A propos

Aux origines du hacking éthique...

Le Centre de Recherche des Officiers de la Gendarmerie Nationale (CREOGN) se penche sur la question de l'avenir du hacker éthique... Une note remarquable pleine d'enseignement

ENISA

Qu'est-ce que le hacking éthique ?

Pour la première fois, le CREOGN se penche sur la question du hacking éthique, preuve s'il en est des préoccupations en matière de cybersécurité et plus largement, de sécurité de l'information... Selon la note produite par le lieutenant colonel JALOYAN, docteur en méthodes formelles appliquées à la cybersécurité, le hacking éthique désigne un ensemble de normes et de pratiques visant à l'identification et la correction de vulnérabilités des systèmes d'informations par une approche coopérative avec les propriétaires des systèmes ciblés. Le hacking, en tant que réseau, trouve quant à lui son origine dans les plaisanteries réalisées par les étudiants du MIT, qui se traduisaient par un contournement des règles en faisant preuve d'ingéniosité : ce mouvement connaîtra d'ailleurs un très fort développement avec la popularisation de conventions de hackers telles que le Chaos Communication Congress ou DEF CON. Ces conventions constitueront autant de lieux rencontres entre hackers et services de renseignement, qui vont progressivement interagir, puis s'affronter pour mieux poursuivre un intérêt commun, assurer la sécurité de l'information...

Du hacking à l'Infosec...

L'opposition entre services et hackers, qui prenaient forme lors de compétitions, va progressivement s'estomper à partir des années 2000 : la Central Intelligence Agency, le Department of Defense ou la National Security Agency vont en effet chercher à convaincre les hackers de rejoindre leurs rangs. Fruit de ces rapprochements et interactions croissants, un marché blanc qui comprend des programme de divulgation responsable comme les "bug bounties", "pentests" ou "hackathons" se développe. Cette transformation, voire normalisation, prend progressivement un nom : l'infosec, pour "Information Security" ou "cybersécurité"... Ce nouveau concept se formalise ensuite par la création de normes spécifiquement liées à la sécurité des systèmes d'information, comme les normes ISO 15408, ISO 27001 ou le Référentiel Général de Sécurité. Ou encore la création de formations orientées vers la cybersécurité. Malgré ces développements, la sécurité des systèmes d'informations souffre de l'apparition de nouvelles menaces via les objets connectés ou encore les atteintes massives aux données à caractère personnel, avec les scandales "Cambridge Analytica/AggregateIQ" pour ne citer qu'eux. L'émergence de nouvelles contraintes en matière de conformité, comme la loi du 7 octobre 2016, la loi Sapin, le règlement général sur la protection des données ou enfin la loi du 30 juillet 2018 sur le secret des affaires parachève un peu plus le divorce progressif entre la communauté du hacking et communauté cyber.

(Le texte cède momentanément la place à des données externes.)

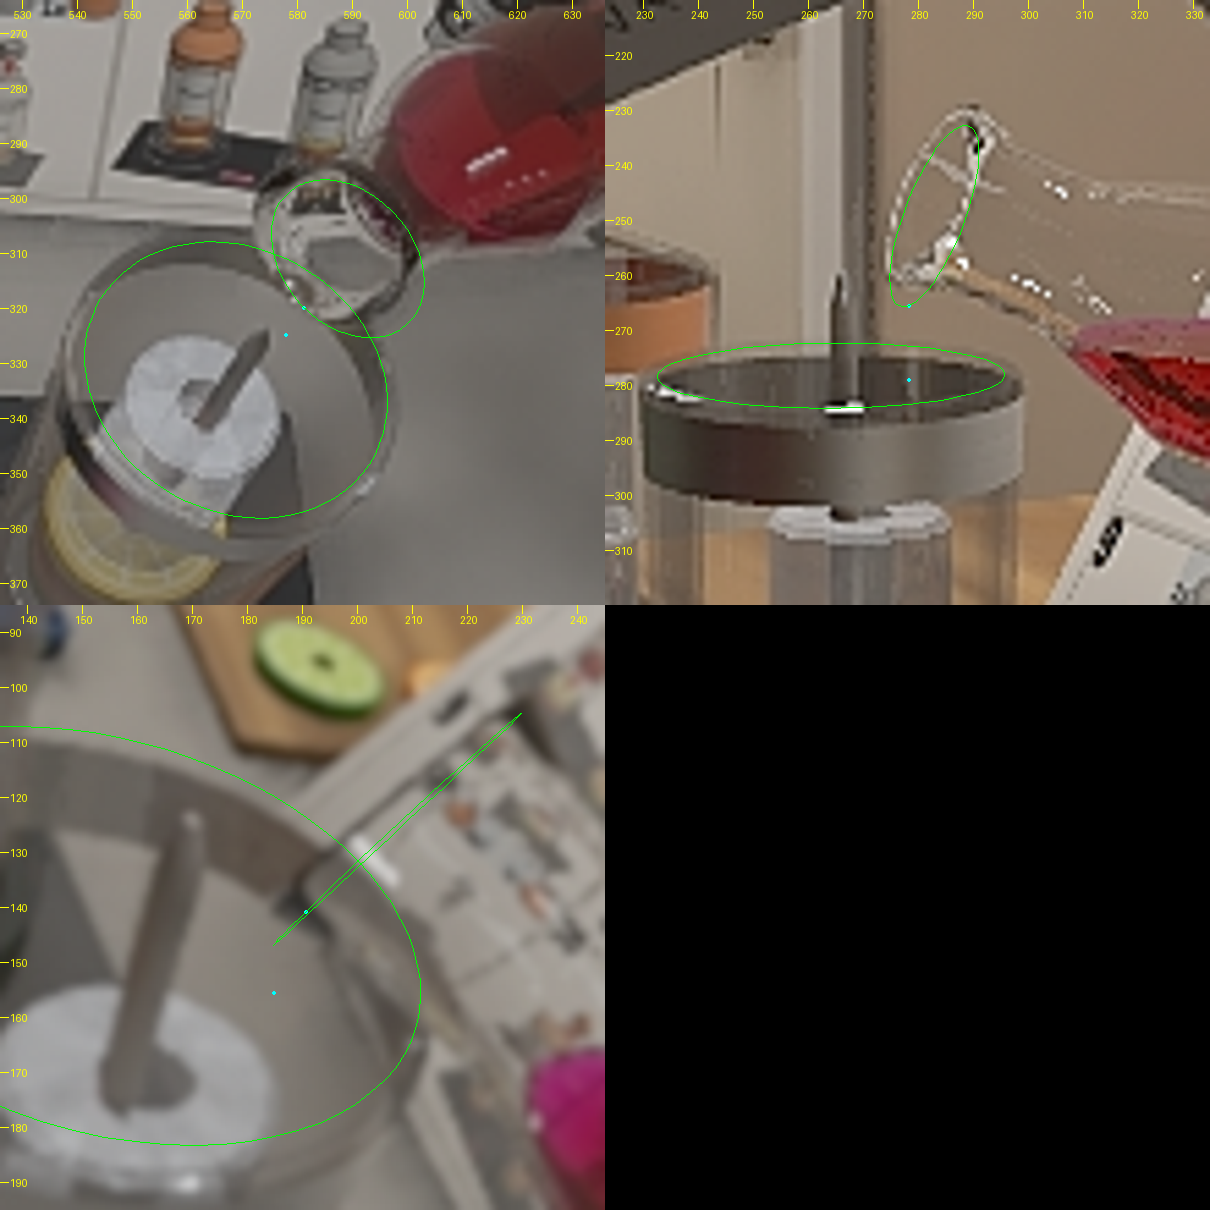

Nouveaux jeux, nouvelles règles...

Selon l'auteur de la note, le Lieutenant Colonel JALOYAN, la période 2015-2020 marque le grand retour de l'État dans le cyber, qui s'équipe de structures spécifiquement dédiées à la cybersécurité. En France, le COMCYBER voit le jour en 2017, alors que l'Institut de Recherche Criminelle de la Gendarmerie Nationale (IRCGN) ou encore le Centre de Lutte contre les Criminalités Numériques (C3N) voient le jour où se renforcent... Cependant, si l'État développe la formation et recherche avec le recrutement de stagiaires, d'alternants, le financement de thèses ou la mise en place de partenariats académiques, comme le Pôle d'excellence cyber, l'absence d'avancement ainsi que la limitation de la durée des contrats de la fonction publique conduisent au renouvellement important sur des postes nécessitant une forte spécialisation, voire contribuent à la précarisation de ce type d'emplois. Finalement, une nouvelle vague de hackers dotés de nouveaux outils favorisant l'action clandestine émerge, ainsi qu'un marché gris avec une nouvelle vague d'entreprises comme Clearview AI, spécialisée dans l'usage de la reconnaissance faciale, ou NSO, rendue célèbre grâçe au logiciel espion Pegasus. Parmi les principales tendances et perspectives, qui ne sont pas des plus optimistes mais État des plus réalistes, une partie de la communauté "hacking" semble basculer vers les gouvernements via des modèles de type sociétés militaires privées (SMP) : ces sociétés, souvent fondées par des anciens des services recrutent ainsi principalement parmi ces mêmes profils, en reconversion dans le privé : progressivement, le hacking devient un service achetable par des États géopolitiquement proches.